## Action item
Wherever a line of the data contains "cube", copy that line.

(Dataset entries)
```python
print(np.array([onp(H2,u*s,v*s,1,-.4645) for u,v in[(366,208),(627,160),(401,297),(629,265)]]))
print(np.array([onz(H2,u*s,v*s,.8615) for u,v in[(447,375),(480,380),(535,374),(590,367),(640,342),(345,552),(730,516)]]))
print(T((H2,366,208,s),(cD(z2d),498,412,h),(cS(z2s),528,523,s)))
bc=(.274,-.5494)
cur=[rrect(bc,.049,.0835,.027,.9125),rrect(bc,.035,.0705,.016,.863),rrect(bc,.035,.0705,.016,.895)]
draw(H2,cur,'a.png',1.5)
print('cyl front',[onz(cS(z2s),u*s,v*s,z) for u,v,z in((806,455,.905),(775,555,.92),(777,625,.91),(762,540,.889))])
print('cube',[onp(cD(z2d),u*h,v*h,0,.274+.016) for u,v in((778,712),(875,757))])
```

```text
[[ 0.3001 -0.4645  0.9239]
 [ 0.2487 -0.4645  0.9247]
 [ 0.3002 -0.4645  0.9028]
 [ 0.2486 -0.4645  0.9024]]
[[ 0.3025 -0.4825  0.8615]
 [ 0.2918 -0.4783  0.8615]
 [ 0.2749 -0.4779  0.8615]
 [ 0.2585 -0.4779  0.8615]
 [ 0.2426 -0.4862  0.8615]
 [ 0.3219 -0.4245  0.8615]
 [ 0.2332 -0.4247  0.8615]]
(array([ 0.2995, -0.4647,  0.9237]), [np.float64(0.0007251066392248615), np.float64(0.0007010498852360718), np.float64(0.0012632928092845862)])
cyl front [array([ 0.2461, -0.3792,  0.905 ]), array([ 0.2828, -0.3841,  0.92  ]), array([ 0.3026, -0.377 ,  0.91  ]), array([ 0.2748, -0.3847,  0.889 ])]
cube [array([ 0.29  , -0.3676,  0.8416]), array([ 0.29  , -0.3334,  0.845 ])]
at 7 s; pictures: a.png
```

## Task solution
print('cube',[onp(cD(z2d),u*h,v*h,0,.274+.016) for u,v in((778,712),(875,757))])
cube [array([ 0.29  , -0.3676,  0.8416]), array([ 0.29  , -0.3334,  0.845 ])]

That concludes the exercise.